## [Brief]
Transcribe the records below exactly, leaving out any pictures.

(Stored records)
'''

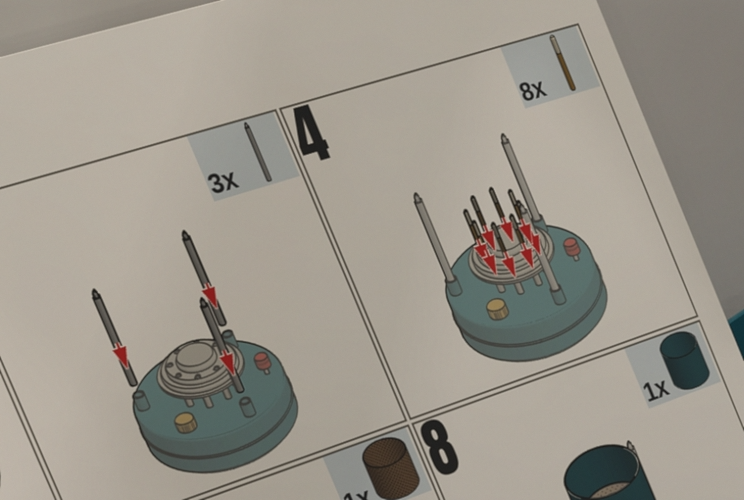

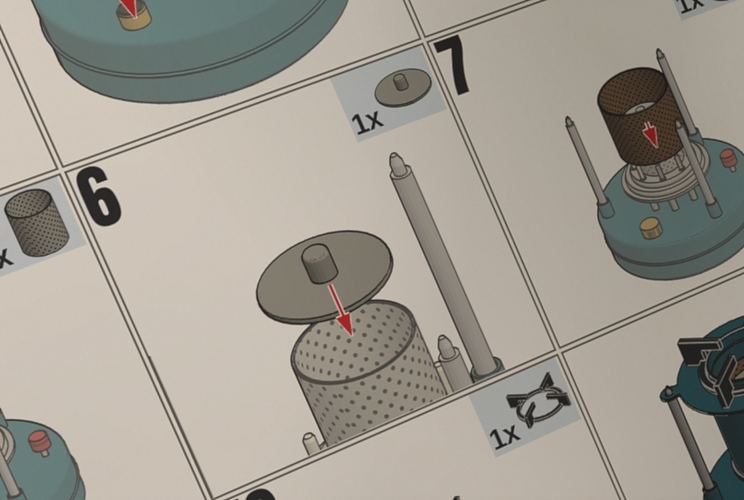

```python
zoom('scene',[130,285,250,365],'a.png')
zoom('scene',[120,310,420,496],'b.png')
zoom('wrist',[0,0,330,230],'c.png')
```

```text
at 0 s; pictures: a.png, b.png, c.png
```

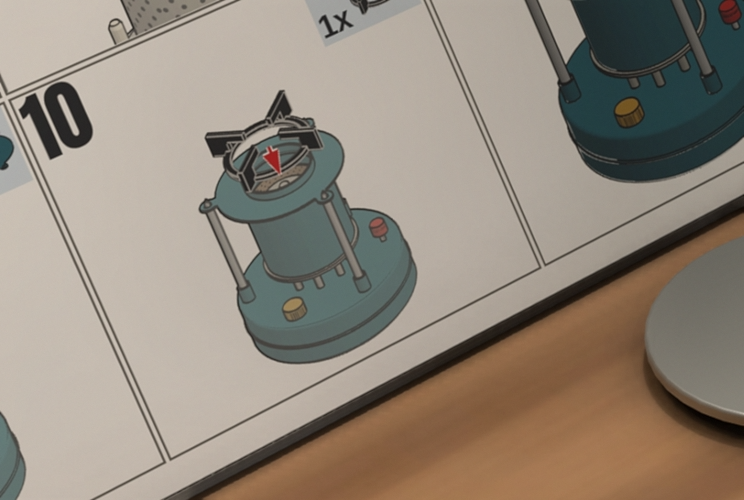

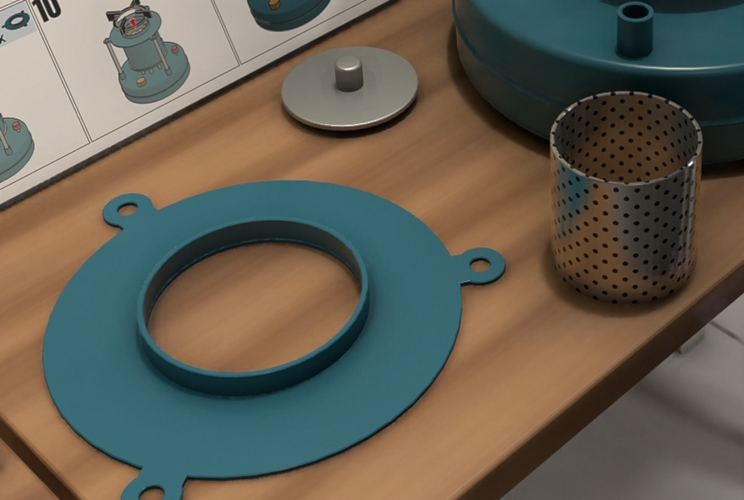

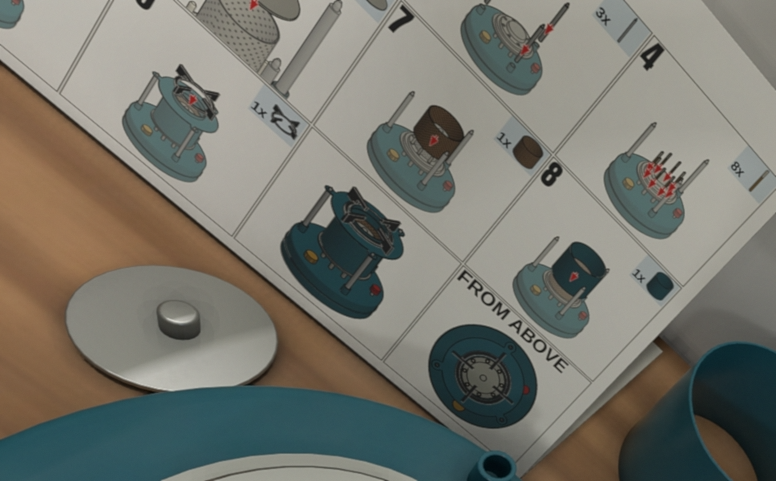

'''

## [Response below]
```python
zoom('scene',[130,285,250,365],'a.png')
zoom('scene',[120,310,420,496],'b.png')
zoom('wrist',[0,0,330,230],'c.png')
```

```text
at 0 s; pictures: a.png, b.png, c.png
```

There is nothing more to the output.